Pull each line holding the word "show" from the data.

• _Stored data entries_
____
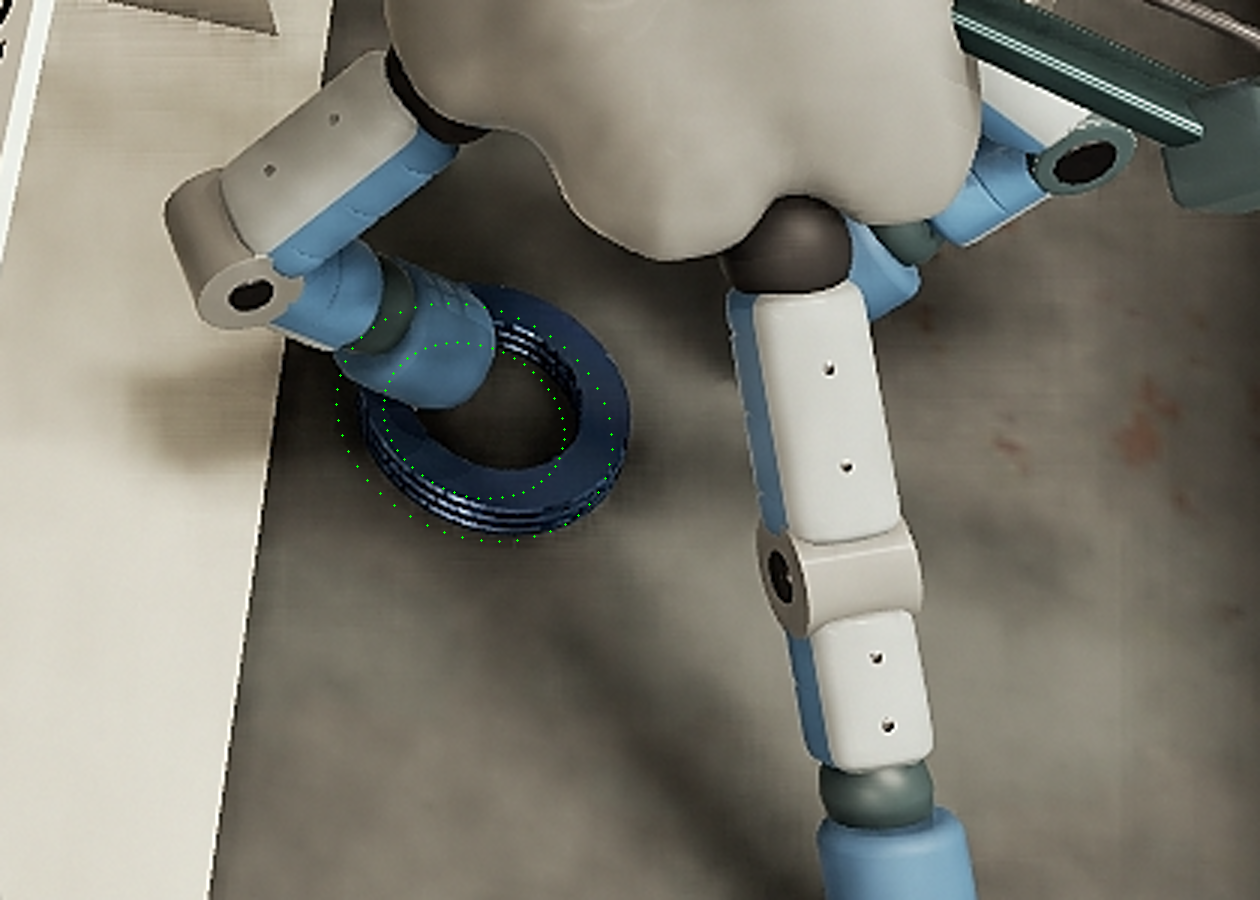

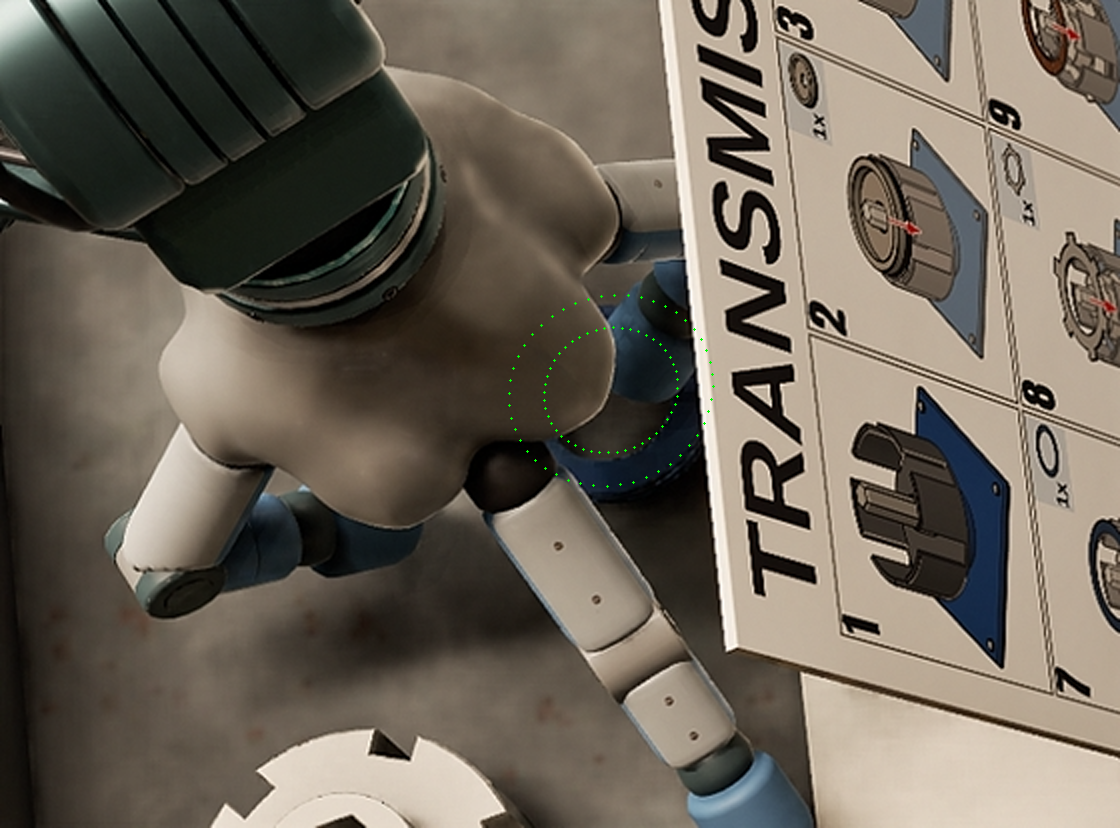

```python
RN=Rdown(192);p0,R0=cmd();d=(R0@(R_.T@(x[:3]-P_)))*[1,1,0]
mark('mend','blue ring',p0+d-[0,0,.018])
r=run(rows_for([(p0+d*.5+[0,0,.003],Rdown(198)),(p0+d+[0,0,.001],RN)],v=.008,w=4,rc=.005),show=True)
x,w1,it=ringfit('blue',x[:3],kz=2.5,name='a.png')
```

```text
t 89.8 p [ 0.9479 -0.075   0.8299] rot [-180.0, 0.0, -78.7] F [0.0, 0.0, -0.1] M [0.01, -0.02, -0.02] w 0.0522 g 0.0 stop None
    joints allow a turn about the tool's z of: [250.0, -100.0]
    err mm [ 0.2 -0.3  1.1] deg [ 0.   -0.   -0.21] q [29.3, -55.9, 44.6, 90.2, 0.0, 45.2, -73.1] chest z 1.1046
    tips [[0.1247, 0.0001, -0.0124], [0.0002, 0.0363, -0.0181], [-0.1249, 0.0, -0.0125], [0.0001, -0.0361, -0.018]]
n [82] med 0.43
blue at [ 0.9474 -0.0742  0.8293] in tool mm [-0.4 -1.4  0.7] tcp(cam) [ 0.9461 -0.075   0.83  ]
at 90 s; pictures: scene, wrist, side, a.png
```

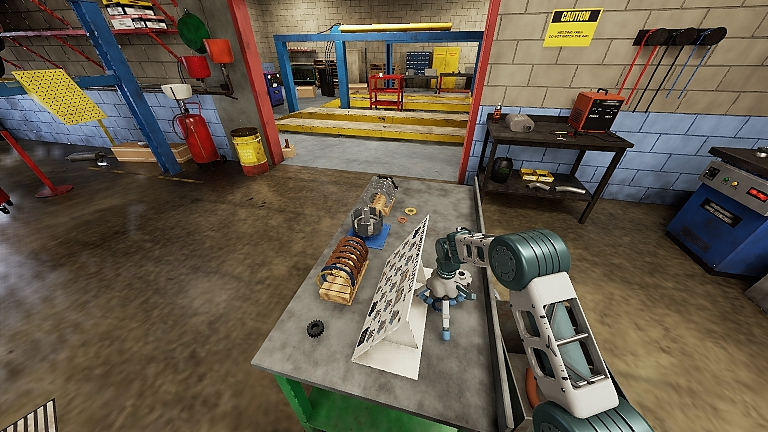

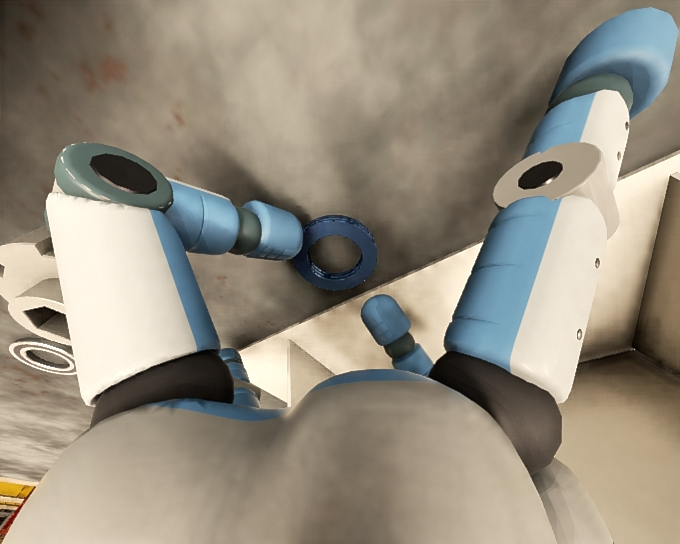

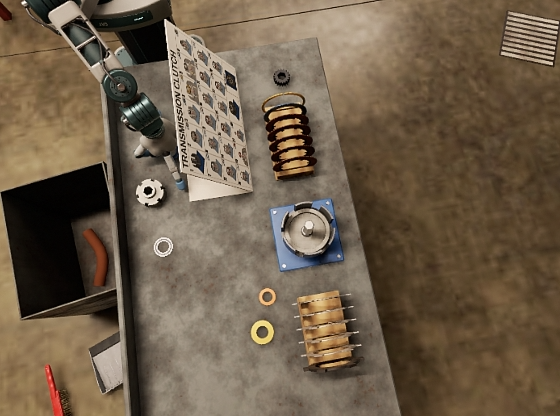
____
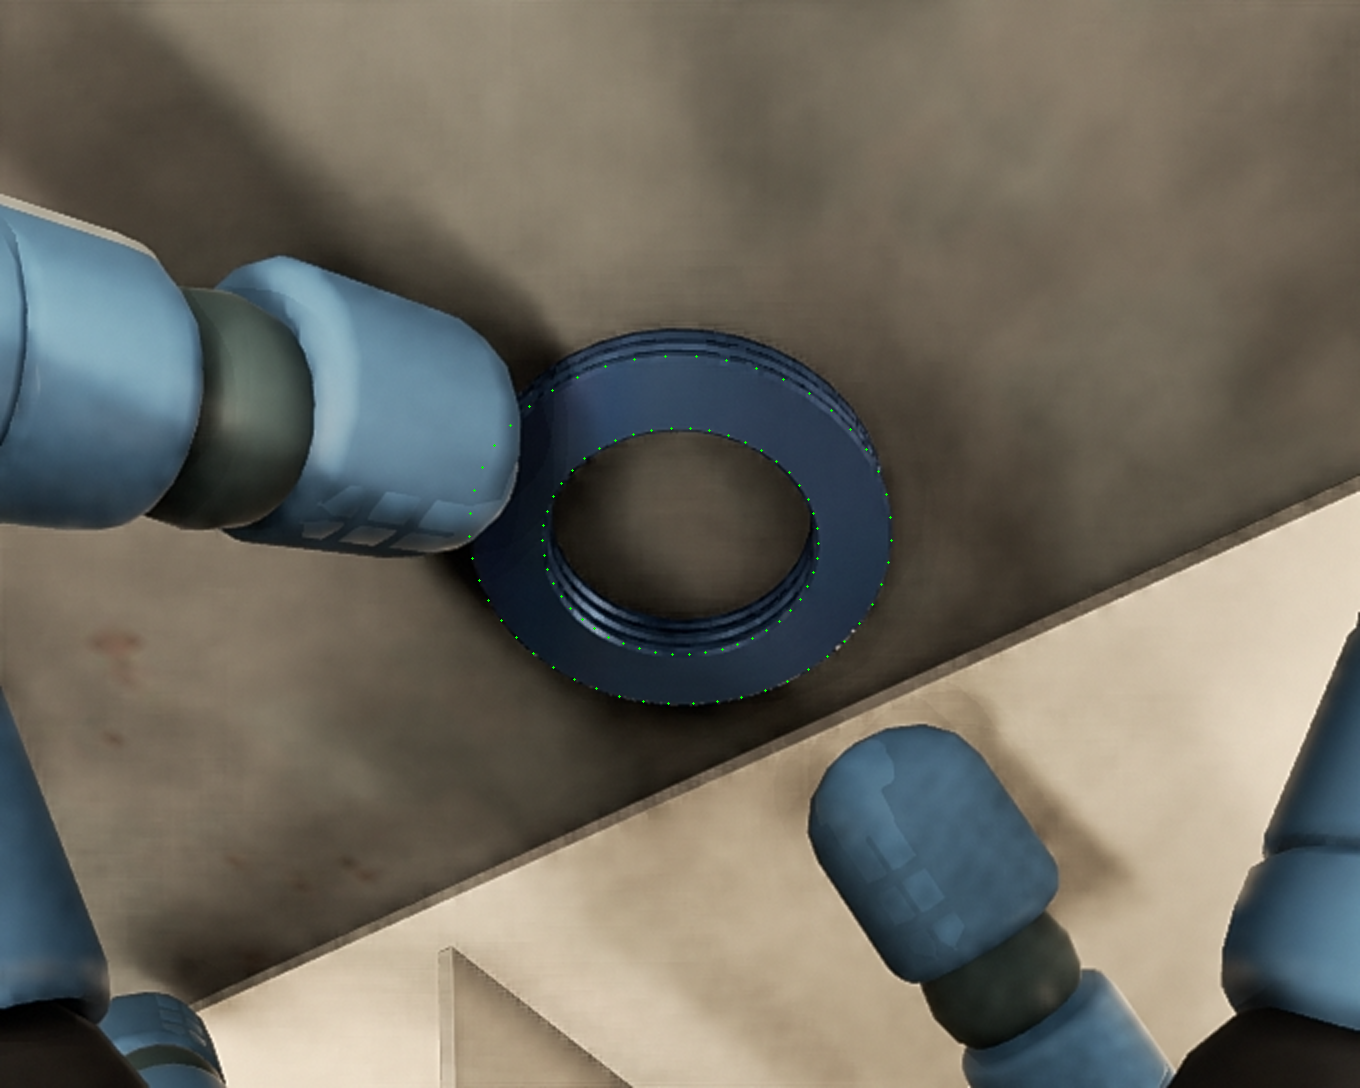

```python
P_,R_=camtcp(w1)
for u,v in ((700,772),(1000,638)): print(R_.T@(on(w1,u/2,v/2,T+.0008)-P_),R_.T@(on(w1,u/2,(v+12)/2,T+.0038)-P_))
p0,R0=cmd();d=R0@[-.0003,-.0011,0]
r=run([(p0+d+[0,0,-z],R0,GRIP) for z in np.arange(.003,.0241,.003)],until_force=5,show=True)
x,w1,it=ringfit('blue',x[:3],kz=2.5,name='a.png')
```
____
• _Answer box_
r=run(rows_for([(p0+d*.5+[0,0,.003],Rdown(198)),(p0+d+[0,0,.001],RN)],v=.008,w=4,rc=.005),show=True)
r=run([(p0+d+[0,0,-z],R0,GRIP) for z in np.arange(.003,.0241,.003)],until_force=5,show=True)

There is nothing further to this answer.